How to get to Death Valley National Park

Death Valley National Park is most easily accessible from Las Vegas or Los Angeles. I’ve found that flights to Las Vegas are usually cheapest, so I prefer to fly into Vegas and road trip from there. From Vegas, the drive to Death Valley is 2 hours, and from Los Angeles, the drive is around 3.5-4 hours.

Driving through Death Valley National Park

The drive from Las Vegas to Death Valley takes you down some very remote roads, so try to make this drive during the day if you don’t like to drive in total darkness. Death Valley itself is also extremely dark at night, so keep that in mind as well when planning your trip.

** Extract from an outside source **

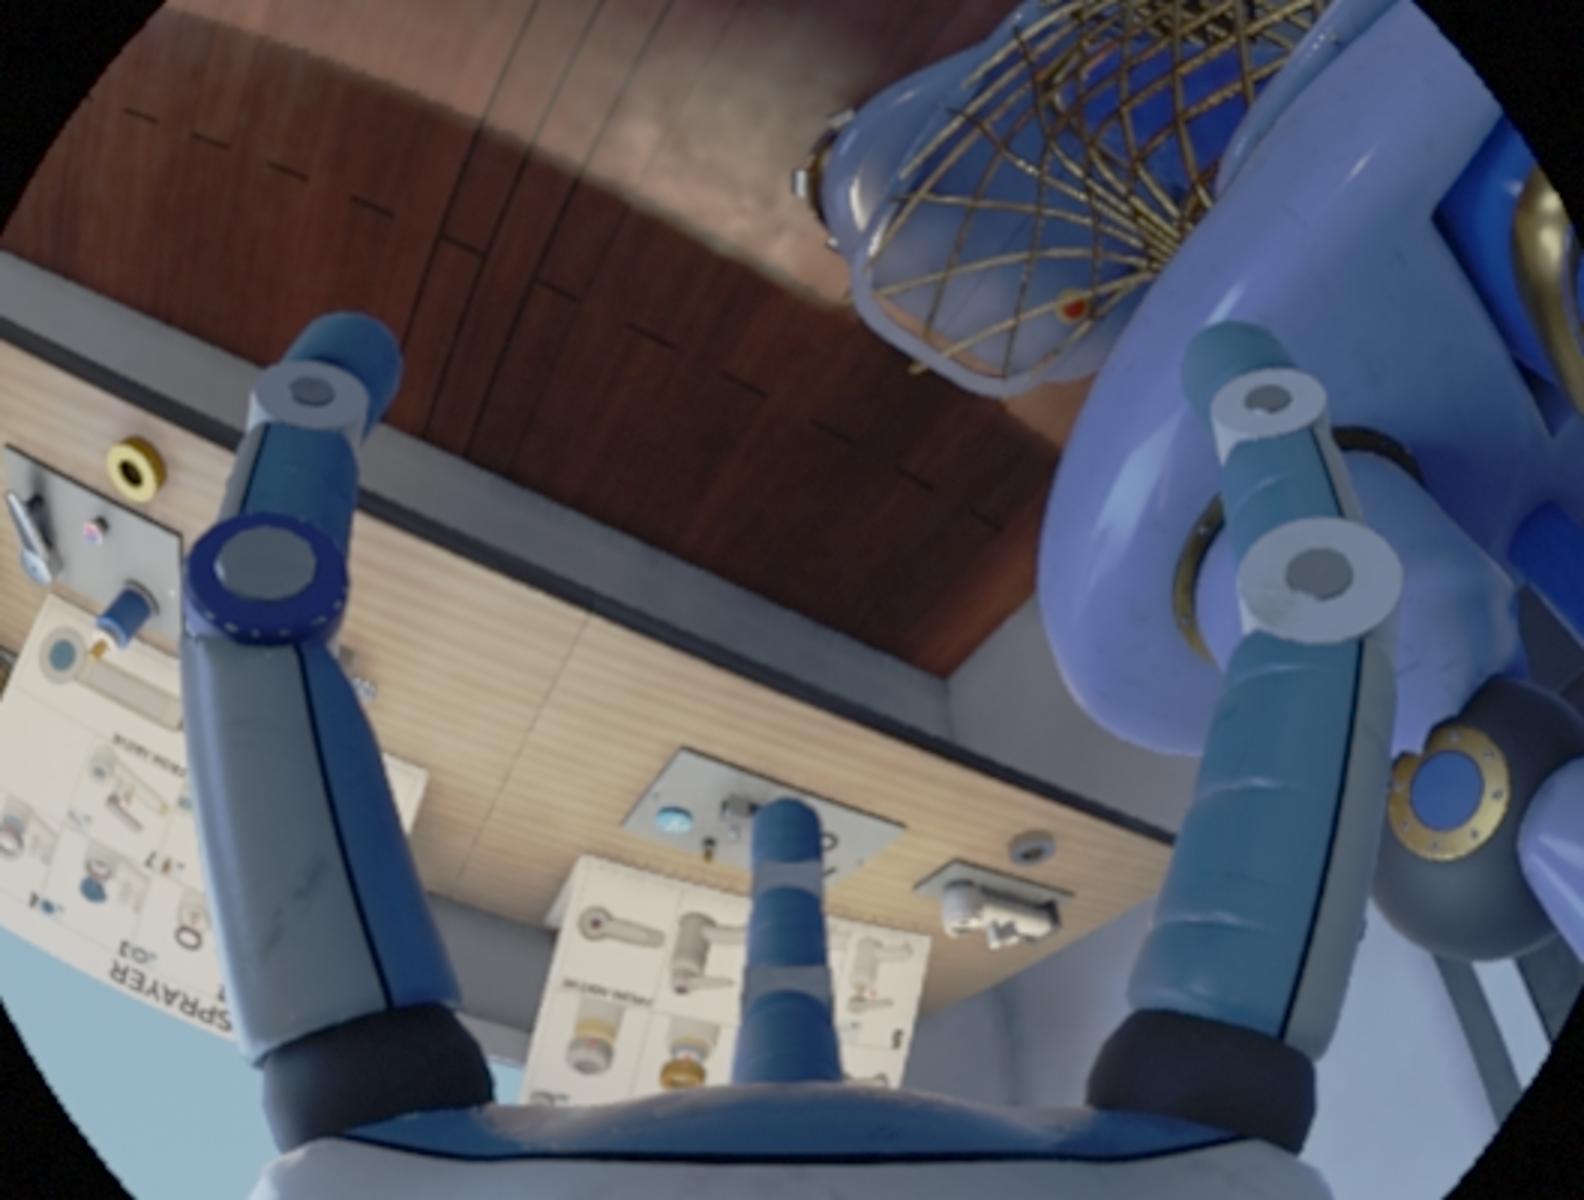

When you enter into the park, there is a kiosk where you can pay the $30 national park fee. There are no attendants or rangers on site, so you can just pull off on the side of the road and pay on your own.

Where to stay in Death Valley National Park

From camping to Airbnbs to hotels, there are a variety of accommodation options in and near Death Valley National Park.

Camping

Camping is a budget-friendly and authentic way to see Death Valley. Just keep in mind that temperatures in Death Valley can get up to 130+ degrees in the summer, so a number of campsites are closed during the summer. There are numerous campsites inside the park, and all (except Furnace Creek during peak season) operate on a first come first serve basis.

Camping in Death Valley

Here is a complete list of campsites inside the park:

    • Furnace Creek: 136 campsites; 18 hookups (50 amp hookup + water)
      • Cost: $22/night ($36 for RV hookups)
      • Elevation: -196 feet
      • Open year round
      • Reservations accepted October 15 to April 15
    • Sunset at Furnace Creek: 270 campsites
      • Cost: $14/night
      • Elevation: -196 feet
      • Open late fall through spring
    • Texas Springs at Furnace Creek: 92 campsites
      • Cost: $16/night
      • Elevation: sea level
      • Open late fall through spring
    • Stovepipe Wells: 290 campsites
      • Cost: $14/night
      • Elevation: sea level
      • Open late fall through spring
    • Mesquite Spring: 30 campsites
      • Cost: $14/night
      • Elevation: 1,800 feet
      • Open year round
    • Emigrant (tents only): 10 campsites
      • Cost: Free
      • Elevation: 2,100 feet
      • Open year round
    • Wildrose: 23 campsites
      • Cost: Free
      • Elevation: 4,100 feet
      • Open year round
    • Thorndike: 6 campsites
      • Cost: Free
      • Elevation: 7,400 feet
      • Open late spring through fall
    • Mahogany Flat: 10 campsites
      • Cost: Free
      • Elevation: 8,200 feet
      • Open late spring through fall

For RV campers, Furnace Creek, Stovepipe Wells RV Park, and Panamint Springs Resort are great options with RV hookups.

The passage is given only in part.